One of the first questions a curious human could ask about prime numbers is how many there are, and one of the earliest proofs that there are infinitely many primes is a lovely argument from Euclid’s Elements.
Euclid’s proof starts with a finite list of prime numbers and describes a way to generate a prime that is not on the list. If your primes are p1, p2, p3,…,pn, take the product of all of them: p1×p2×p3×…×pn and add 1. This number, p1×p2×p3×…×pn +1, is not divisible by any of the primes on our list; the remainder when we divide it by one of those primes is 1. Hence, the finite list of primes is incomplete.
A common misconception about this proof is that the number p1×p2×p3×…×pn +1 itself has to be prime. That is not necessarily the case. To see why, we can start thinking about what numbers we would get if we started with the first prime, 2, and used it to find new primes using the process from Euclid’s proof. The first one is easy: 2+1=3, and 3 is prime. To find the next number, we multiply 2×3 and add 1 to get 7, which is prime. To continue: 2×3×7+1=43, also prime. 2×3×7×43+1=1807, which is 13×139.
The Euclid-Mullin sequence is the sequence that starts 2, 3, 7, 43, 13, and so on: the first term is 2, and each subsequent term is the smallest prime factor of 1 plus the product of all previous terms. It is sequence A000945 in the Online Encyclopedia of Integer Sequences.
(Side question: Is the Euclid-Mullin sequence the poly-eponymous term in math with the greatest chronological gap between eponyms? Euclid, or the person or group of people who wrote Euclid’s Elements, lived around 300 BCE in Alexandria; American mathematician and engineer Albert Mullin was born in 1933 and died in 2017. If you know of a term named for people who lived more than 2200 or so years apart from each other, let me know on Twitter.)

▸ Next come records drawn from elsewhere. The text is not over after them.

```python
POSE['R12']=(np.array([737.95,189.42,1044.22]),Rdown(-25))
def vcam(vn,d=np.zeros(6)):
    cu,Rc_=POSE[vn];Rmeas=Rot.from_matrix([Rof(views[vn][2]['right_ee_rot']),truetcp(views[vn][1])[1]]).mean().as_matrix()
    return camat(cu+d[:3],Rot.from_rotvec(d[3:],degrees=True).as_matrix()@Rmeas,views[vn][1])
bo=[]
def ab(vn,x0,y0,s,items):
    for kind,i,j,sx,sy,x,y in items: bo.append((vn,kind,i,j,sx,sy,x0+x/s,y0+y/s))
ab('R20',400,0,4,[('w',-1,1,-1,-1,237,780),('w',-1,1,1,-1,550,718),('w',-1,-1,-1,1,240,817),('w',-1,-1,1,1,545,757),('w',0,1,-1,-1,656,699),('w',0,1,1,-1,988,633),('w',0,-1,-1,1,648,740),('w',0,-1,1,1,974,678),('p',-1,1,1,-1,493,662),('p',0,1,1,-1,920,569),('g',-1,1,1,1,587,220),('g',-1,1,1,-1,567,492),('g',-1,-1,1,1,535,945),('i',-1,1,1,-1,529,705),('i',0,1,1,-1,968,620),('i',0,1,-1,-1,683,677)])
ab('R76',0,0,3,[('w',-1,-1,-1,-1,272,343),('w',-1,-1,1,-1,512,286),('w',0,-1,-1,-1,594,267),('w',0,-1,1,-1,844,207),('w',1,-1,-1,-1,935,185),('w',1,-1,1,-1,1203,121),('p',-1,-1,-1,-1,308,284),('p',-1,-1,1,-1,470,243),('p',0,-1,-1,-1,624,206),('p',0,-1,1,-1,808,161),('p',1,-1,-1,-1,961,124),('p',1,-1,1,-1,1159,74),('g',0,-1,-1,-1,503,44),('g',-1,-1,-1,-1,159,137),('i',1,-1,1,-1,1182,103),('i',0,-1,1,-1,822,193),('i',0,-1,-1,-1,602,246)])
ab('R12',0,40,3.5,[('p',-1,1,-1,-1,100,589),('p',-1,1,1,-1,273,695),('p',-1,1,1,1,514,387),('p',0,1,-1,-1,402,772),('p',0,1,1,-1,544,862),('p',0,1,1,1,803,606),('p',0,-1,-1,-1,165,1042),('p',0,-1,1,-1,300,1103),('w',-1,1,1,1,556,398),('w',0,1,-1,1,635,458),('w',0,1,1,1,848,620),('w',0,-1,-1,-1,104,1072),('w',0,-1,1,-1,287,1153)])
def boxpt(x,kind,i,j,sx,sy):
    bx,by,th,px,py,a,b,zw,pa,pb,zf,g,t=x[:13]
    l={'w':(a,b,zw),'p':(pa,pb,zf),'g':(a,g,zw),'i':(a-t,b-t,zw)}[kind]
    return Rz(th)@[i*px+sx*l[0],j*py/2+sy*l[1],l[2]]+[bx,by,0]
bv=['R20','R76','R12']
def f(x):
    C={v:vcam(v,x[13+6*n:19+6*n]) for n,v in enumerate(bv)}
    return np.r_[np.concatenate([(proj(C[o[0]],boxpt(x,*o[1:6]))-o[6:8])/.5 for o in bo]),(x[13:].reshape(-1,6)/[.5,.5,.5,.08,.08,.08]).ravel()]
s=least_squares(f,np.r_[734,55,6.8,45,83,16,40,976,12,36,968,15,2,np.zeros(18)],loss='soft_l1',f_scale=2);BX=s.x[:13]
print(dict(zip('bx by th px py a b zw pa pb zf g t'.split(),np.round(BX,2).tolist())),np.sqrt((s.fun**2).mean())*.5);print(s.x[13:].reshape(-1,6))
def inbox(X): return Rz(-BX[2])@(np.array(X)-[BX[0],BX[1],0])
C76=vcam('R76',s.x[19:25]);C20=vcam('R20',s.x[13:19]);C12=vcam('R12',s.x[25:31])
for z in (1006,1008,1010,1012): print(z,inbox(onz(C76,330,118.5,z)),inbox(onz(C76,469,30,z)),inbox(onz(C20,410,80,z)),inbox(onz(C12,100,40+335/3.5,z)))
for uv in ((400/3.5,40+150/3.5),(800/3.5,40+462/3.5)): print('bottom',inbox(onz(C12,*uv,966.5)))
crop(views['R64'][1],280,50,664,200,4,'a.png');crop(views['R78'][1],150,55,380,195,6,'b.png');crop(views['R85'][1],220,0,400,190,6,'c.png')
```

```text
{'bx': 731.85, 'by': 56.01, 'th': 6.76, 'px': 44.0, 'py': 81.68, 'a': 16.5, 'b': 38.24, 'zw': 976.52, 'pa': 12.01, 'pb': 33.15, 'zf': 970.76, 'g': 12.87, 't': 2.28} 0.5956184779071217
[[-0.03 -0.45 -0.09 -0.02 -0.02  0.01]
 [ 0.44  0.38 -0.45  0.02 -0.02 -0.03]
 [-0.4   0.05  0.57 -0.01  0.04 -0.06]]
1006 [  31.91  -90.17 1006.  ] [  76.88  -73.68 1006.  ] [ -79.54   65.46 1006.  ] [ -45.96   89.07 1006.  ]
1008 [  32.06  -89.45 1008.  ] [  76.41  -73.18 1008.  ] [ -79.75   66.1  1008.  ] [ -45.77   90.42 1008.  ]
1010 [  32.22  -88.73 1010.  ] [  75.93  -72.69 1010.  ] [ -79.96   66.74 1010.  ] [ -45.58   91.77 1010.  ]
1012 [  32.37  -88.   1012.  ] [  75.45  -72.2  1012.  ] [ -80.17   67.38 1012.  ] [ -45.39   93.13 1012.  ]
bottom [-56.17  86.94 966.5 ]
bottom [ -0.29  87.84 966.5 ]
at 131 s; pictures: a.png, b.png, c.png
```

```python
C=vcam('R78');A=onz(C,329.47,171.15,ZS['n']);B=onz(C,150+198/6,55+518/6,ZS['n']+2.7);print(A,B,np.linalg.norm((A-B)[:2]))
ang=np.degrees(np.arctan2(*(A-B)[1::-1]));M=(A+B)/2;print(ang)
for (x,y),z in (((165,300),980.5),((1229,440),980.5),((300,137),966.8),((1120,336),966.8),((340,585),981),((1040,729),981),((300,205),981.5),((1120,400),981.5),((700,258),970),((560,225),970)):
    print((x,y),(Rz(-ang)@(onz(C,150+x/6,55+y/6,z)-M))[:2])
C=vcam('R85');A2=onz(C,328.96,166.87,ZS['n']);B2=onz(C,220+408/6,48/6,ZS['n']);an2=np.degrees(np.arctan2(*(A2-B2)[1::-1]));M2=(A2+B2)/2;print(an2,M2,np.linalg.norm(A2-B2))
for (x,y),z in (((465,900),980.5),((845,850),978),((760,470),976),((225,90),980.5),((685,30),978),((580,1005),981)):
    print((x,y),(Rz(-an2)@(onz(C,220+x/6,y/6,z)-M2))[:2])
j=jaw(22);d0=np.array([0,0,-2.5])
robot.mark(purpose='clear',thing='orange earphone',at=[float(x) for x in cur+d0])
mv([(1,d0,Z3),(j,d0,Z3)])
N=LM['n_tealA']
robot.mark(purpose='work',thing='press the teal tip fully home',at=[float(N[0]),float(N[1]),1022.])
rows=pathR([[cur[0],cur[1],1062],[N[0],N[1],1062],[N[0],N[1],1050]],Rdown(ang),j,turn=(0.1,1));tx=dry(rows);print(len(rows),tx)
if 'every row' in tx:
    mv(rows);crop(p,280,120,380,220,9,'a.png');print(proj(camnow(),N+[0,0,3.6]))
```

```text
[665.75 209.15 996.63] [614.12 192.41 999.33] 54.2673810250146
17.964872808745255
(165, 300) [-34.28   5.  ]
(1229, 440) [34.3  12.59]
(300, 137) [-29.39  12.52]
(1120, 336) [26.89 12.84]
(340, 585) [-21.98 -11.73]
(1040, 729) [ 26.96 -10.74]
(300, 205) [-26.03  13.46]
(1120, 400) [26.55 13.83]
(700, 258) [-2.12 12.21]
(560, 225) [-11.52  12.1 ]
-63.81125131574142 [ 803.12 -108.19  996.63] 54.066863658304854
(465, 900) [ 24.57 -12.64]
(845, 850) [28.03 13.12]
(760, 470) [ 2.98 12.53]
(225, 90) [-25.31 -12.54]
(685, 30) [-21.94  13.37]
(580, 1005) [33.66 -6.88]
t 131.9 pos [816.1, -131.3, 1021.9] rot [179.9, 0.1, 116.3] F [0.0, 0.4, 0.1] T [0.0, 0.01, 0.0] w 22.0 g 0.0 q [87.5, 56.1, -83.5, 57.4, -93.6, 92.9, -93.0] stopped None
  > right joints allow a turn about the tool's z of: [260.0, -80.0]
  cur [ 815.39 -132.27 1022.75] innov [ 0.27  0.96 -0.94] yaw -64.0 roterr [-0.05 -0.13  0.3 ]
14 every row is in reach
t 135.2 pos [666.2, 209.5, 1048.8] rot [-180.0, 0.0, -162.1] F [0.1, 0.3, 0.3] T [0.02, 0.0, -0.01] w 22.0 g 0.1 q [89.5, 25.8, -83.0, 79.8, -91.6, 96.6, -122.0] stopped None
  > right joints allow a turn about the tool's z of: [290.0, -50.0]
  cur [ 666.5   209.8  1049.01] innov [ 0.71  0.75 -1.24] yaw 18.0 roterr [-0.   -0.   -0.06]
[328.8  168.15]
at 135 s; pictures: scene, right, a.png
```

Ken Ribet mentioned the Euclid-Mullin sequence when my cohost Kevin Knudson and I talked with him for our podcast My Favorite Theorem, and it’s been rattling around in my brain ever since. The sequence has infinitely many terms, but we know only 51 of them. As the number of terms grows, we run into very large numbers that take a long time to factor, in part because the sequence bounces around a lot. The seventh term is the number 5, but the ninth term has 14 digits! Finding the 52nd term of the sequence requires the factorization of a 335-digit number.
We do not know whether every prime number appears in the Euclid-Mullin sequence. The smallest prime not known to appear on the list is 41. The similar sequence that chooses the largest instead of smallest prime that divides 1 plus the product of the previous terms avoids an infinite number of primes. If the Euclid-Mullin sequence does avoid some primes, why? And could we look at a prime and tell whether it is in the sequence or not?
I am drawn to adorable and amusing math, so I hope the Euclid-Mullin sequence contains all prime numbers. I love the fact that it would give us a new natural order to put the prime numbers in. It would be like putting the letters of the alphabet in the alphabetical order of their phonetic spellings:
HRABDWEFXLMNSIJGKQOPCTVYUZ (phonetic spellings being somewhat debatable, your mileage may vary).
On the other hand, wouldn’t it be funny if somehow we could figure out that the sequence did not contain all prime numbers, but we couldn’t figure out which ones never showed up? The least amusing option, I suppose, would be for someone to figure out a simple rule that would determine whether a number was in the Euclid-Mullin sequence or not. But hey, the silver lining would be that we might actually gain some insight into prime numbers as a result!